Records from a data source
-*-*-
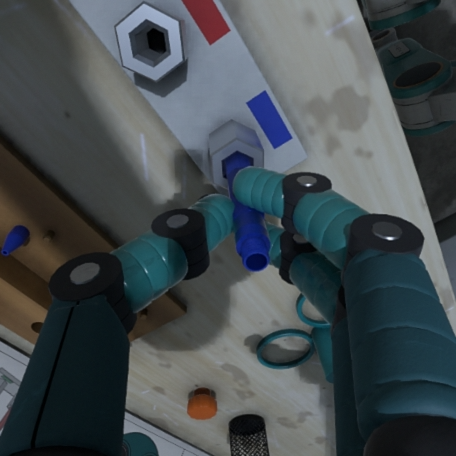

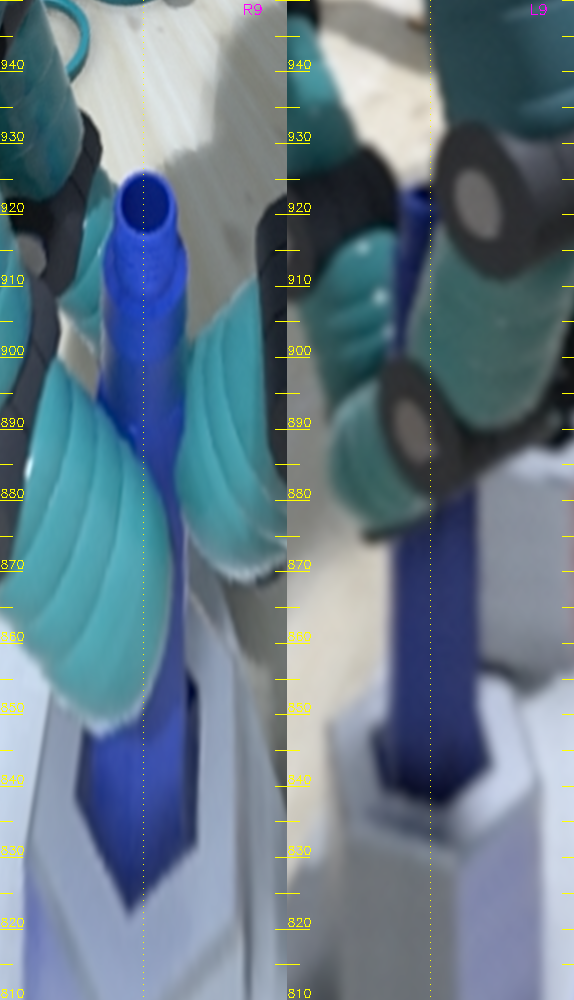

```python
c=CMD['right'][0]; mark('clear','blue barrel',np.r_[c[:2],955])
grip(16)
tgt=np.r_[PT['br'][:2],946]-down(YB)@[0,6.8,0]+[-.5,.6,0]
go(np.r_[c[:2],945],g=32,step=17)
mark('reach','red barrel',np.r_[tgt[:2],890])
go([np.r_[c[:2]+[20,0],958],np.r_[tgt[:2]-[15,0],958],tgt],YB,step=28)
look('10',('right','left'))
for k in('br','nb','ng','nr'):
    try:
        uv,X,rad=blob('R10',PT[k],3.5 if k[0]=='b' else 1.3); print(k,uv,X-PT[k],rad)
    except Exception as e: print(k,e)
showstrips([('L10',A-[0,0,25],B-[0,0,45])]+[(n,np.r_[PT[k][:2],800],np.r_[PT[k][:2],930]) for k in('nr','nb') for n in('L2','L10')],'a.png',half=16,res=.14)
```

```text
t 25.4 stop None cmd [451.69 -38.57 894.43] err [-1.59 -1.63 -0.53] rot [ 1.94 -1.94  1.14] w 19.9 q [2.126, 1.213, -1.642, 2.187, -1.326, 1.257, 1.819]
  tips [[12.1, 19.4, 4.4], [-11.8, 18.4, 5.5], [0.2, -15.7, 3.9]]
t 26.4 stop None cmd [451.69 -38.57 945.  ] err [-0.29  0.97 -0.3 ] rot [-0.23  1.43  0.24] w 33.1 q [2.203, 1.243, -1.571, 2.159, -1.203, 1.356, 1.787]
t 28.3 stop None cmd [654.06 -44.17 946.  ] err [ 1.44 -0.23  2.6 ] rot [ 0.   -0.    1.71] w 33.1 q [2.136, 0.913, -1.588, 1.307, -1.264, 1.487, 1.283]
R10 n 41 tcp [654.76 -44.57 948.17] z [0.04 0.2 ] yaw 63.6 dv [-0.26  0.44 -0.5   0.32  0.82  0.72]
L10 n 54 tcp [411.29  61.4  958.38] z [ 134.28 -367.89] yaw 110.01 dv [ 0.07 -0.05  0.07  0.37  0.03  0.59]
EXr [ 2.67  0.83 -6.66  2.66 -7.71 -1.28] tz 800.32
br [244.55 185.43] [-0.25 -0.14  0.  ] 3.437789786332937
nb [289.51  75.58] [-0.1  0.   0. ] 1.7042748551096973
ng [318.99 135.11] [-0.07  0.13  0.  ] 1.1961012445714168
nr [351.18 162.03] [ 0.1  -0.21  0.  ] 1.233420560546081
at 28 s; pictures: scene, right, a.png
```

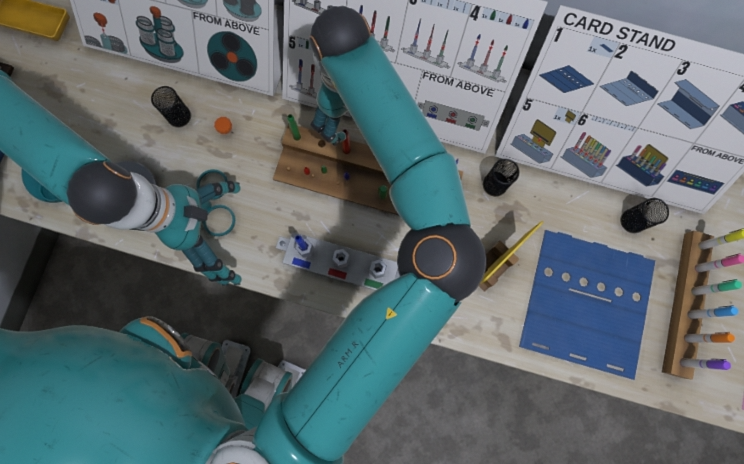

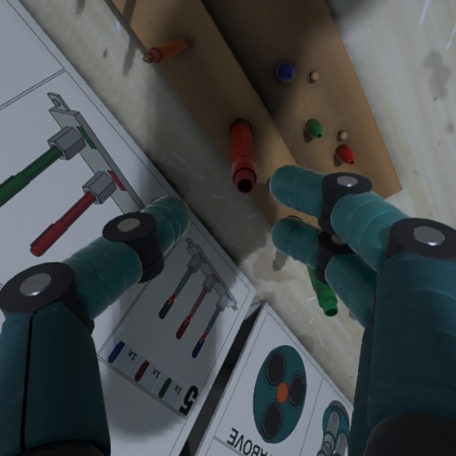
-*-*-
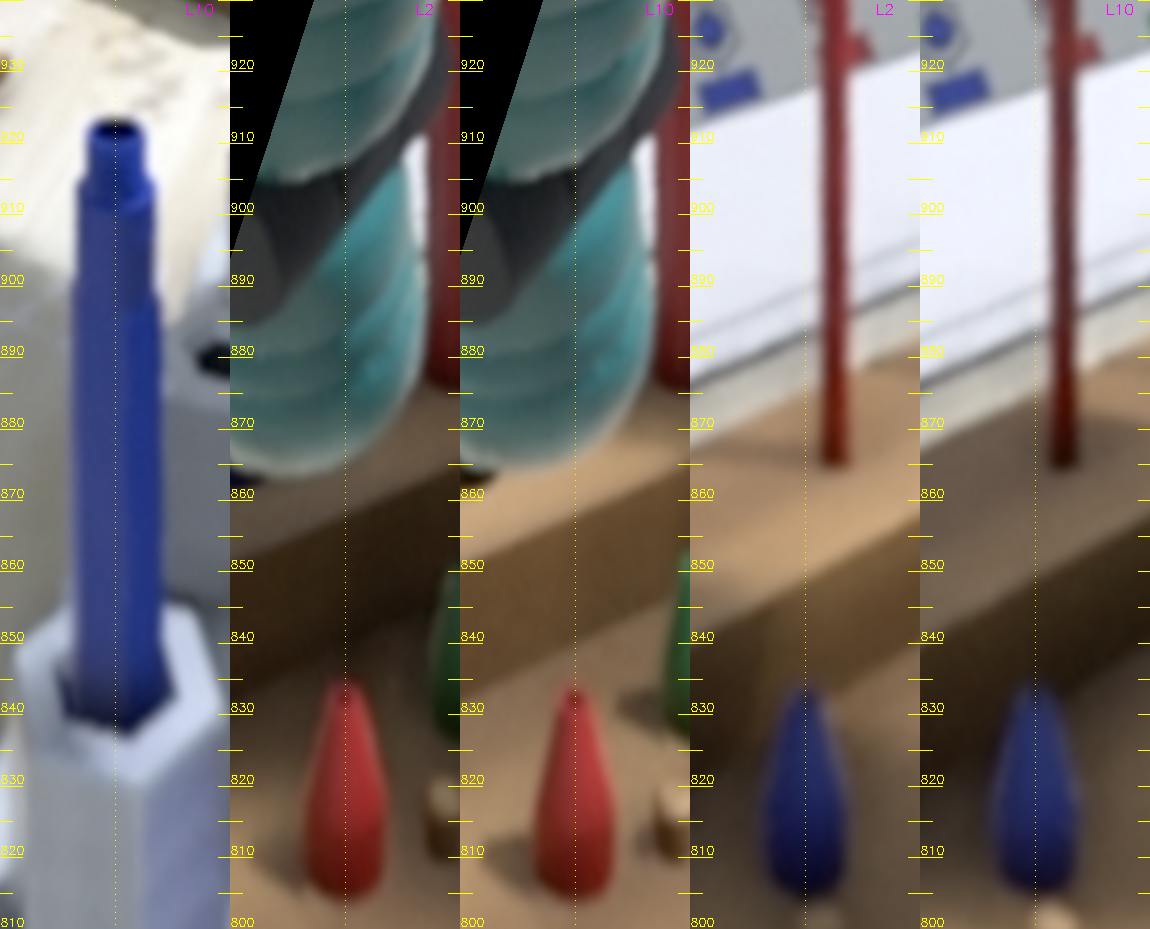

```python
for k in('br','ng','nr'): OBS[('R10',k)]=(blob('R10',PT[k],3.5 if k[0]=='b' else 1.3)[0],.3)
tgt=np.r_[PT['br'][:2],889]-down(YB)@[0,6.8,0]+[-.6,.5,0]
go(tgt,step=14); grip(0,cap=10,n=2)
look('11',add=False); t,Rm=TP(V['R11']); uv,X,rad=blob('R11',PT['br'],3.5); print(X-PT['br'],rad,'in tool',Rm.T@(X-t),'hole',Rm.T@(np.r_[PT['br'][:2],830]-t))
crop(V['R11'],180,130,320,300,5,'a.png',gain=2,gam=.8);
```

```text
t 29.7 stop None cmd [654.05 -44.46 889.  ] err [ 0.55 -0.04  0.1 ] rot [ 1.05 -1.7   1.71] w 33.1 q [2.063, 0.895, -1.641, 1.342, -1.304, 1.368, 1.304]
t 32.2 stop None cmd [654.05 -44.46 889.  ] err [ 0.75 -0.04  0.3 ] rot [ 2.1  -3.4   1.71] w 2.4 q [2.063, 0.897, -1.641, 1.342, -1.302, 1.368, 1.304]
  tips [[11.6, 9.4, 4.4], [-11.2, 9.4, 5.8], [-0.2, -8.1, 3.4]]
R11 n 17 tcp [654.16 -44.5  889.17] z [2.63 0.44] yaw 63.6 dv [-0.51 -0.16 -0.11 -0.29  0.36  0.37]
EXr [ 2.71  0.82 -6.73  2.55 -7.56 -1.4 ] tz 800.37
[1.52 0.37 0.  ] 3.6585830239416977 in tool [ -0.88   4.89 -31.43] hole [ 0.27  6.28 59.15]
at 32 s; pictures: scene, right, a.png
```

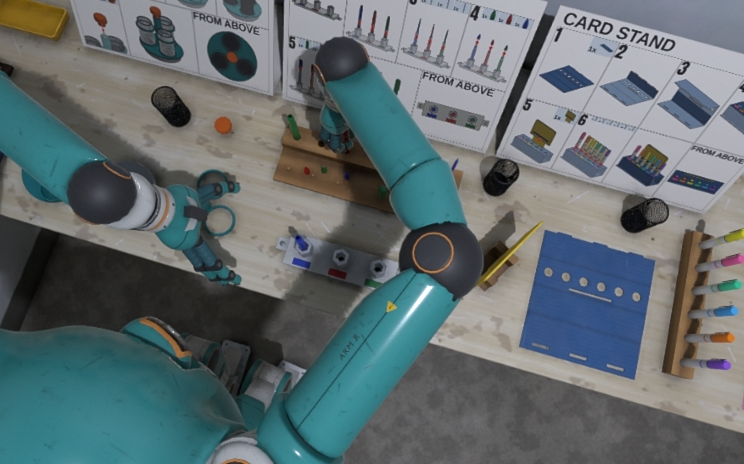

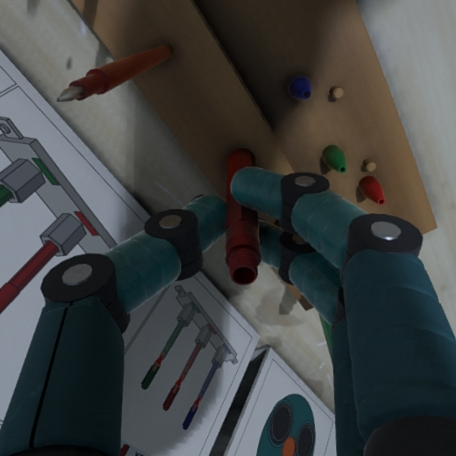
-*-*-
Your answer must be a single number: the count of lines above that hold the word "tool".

2